Data on the state of children and families in NC, the child care workforce, child care availability and cost, access to family-friendly workplace benefits, and more, set the stage for the working group’s recommendations for families with young children, which included:

  • Convening stakeholders to explore how our state’s economic development programs can incentivize employers to support families in their workforce; create and pilot a program. 
  • Leveraging local partnerships, especially public-private partnerships to identify: 
    • Opportunities to support the child care industry, such as cost-sharing models for providers (e.g., administrative services, teacher training, discounts on large supply orders, etc.)
    • Underutilized, physical assets, such as buildings and buses, to support and expand existing child care programs and identify opportunities to open new ones
  • Address salary and wage inequality for early childhood educators. In addition to existing efforts: 
    • Research child care delivery models in other states and locally in NC to test some as a precursor to creating a sustainable business model 
    • Address regulations that are barriers to child care programs, especially for home child care providers
    • Allow state funding to be used to support licensure for home-based child care programs
    • Engage employers and economic development organizations about how they can support ongoing efforts to address inadequate compensation for the early childhood workforce (e.g., sample salary scale, raising the subsidy market rate, TEACH, WAGE$, and AWARD$ programs, etc.) 
    • Build the pipeline of dual language early learning educators entering the field.

“[Solving] the child care crisis means seeing it as a triple threat,” said NC Governor Roy Cooper, in his afternoon remarks. Children are learning as babies, parents need to work, employers need parents and caregivers to work.

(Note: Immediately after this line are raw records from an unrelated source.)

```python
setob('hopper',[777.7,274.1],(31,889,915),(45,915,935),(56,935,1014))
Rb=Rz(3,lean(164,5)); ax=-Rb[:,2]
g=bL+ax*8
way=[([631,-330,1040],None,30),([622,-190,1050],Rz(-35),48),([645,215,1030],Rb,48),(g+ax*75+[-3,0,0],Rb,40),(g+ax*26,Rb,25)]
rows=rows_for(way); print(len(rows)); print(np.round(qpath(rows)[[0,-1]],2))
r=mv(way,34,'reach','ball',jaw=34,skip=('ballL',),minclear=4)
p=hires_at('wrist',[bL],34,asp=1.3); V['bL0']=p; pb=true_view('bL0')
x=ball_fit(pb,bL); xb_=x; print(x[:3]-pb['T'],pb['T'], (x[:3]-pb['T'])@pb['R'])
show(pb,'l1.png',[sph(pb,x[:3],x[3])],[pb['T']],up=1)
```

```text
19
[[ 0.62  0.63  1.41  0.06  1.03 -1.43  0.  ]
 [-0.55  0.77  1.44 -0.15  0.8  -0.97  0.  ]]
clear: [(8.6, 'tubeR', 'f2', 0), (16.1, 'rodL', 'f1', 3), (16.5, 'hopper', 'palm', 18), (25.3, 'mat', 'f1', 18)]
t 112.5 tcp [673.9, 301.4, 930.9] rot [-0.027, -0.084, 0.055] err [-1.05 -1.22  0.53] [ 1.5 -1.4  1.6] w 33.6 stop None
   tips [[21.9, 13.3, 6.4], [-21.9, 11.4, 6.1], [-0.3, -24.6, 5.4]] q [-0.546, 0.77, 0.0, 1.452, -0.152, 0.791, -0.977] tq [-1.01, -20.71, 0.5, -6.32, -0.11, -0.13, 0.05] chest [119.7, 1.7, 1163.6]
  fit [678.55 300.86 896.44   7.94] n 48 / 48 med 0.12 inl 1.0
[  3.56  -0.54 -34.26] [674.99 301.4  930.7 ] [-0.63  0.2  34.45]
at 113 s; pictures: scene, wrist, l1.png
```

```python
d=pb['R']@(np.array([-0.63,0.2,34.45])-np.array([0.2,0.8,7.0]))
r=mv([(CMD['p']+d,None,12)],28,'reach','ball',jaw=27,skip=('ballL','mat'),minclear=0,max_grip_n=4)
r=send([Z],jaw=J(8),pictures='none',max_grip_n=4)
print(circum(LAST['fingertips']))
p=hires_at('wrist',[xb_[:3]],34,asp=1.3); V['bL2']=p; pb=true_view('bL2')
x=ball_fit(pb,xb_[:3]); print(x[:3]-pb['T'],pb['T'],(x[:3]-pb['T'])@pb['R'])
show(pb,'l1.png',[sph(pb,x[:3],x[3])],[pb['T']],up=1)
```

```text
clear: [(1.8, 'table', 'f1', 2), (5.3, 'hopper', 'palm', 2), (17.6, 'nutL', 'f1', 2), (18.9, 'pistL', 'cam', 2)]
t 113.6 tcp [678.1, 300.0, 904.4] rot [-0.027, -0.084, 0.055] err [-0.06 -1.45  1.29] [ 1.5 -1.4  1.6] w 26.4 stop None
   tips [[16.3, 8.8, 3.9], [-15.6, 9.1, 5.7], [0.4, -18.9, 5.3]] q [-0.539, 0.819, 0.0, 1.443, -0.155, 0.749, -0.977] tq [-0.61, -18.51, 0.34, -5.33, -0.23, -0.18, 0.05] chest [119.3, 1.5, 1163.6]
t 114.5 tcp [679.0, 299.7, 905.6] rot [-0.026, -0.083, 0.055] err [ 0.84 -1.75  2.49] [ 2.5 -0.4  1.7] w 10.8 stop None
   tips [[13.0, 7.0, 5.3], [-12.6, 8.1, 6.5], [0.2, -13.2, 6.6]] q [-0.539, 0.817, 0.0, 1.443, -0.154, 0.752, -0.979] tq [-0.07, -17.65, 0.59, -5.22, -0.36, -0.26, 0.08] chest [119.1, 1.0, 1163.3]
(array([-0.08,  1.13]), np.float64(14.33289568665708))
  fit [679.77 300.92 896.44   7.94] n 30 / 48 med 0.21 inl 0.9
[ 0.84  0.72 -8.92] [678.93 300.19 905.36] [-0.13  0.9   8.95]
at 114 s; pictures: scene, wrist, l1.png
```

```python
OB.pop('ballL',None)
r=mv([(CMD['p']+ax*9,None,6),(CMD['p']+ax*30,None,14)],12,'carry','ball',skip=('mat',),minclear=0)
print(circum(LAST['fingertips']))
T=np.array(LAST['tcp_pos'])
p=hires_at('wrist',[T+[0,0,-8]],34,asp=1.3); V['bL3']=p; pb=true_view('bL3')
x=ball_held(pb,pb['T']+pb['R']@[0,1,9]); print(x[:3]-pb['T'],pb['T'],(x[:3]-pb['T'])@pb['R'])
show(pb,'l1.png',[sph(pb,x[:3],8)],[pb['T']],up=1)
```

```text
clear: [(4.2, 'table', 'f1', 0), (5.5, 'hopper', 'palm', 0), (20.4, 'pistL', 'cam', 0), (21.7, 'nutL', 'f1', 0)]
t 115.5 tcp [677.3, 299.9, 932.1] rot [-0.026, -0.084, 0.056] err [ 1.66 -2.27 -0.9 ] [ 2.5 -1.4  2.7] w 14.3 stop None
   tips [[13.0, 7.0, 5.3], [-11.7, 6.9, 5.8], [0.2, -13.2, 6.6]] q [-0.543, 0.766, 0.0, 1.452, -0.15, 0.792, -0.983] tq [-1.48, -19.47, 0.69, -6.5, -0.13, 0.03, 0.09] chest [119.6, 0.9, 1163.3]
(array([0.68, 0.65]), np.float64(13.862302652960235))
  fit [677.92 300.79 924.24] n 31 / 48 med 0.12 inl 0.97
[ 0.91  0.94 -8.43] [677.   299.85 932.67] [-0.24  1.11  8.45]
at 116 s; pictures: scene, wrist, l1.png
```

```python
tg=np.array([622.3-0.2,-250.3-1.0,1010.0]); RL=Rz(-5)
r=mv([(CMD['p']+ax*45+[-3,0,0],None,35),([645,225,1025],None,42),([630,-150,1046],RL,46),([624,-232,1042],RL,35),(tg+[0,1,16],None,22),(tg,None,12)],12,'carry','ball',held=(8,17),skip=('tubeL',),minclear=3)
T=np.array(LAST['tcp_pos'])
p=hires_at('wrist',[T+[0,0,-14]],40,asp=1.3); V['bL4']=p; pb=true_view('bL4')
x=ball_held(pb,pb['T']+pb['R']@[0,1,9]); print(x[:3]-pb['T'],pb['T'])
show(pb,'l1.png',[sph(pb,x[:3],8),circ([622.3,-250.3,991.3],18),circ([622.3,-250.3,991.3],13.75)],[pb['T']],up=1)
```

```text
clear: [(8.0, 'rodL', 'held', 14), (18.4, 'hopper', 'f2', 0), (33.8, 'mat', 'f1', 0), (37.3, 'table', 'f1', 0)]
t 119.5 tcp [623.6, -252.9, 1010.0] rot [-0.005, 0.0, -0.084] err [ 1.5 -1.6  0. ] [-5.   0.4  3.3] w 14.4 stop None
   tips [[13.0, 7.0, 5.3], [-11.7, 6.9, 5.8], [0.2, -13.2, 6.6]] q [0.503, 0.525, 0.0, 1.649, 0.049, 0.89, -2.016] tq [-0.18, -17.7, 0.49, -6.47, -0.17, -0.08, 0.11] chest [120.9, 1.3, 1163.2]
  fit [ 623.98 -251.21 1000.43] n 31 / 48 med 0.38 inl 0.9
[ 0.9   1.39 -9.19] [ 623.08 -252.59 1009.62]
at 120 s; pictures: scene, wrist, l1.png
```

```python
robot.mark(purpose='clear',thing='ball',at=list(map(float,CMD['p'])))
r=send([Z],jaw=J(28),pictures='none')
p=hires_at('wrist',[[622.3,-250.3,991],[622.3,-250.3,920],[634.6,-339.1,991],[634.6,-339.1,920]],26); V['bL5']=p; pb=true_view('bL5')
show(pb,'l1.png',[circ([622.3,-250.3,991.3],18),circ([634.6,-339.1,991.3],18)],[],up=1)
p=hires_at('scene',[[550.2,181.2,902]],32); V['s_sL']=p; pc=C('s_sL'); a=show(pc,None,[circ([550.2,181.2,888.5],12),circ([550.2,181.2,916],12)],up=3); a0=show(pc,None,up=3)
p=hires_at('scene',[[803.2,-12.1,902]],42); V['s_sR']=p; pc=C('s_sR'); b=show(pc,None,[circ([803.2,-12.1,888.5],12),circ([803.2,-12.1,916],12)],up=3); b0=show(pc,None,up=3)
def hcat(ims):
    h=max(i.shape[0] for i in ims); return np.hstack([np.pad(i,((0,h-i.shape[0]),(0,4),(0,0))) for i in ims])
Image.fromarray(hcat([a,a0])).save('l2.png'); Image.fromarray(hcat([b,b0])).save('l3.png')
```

Moving from Emerging Issues Ideas to Action for NC Economy

All of the Institute for Emerging Issues Task Force recommendations can be found online here. IEI will now take ideas from the Talent First Economics Task Force and Forum participants and move from ideas to action. This includes co-hosting regional meetings to highlight what happened at the Forum. The teams will share their plans, incorporate feedback, and consider next steps.

Family Forward NC is an innovative initiative to improve children’s health and well-being and keep North Carolina’s businesses competitive. It is a business-led change to increase access to research-based, family-friendly practices — big and small — that improve workplace productivity, recruitment and retention; grow a strong economy; and support children’s healthy development. The FFNC team encourages all employers to consider becoming a Family Friend NC Certified employer, which assists in recruiting and retaining happier, healthier employees. 

The NC Early Childhood Foundation is driven by a bold – and achievable – vision: Each North Carolina child has a strong foundation for life-long health, education, and well-being supported by a comprehensive, equitable birth-to-eight ecosystem. We build understanding, lead collaboration, and advance policies to ensure each North Carolina child is on track for lifelong success by the end of third grade.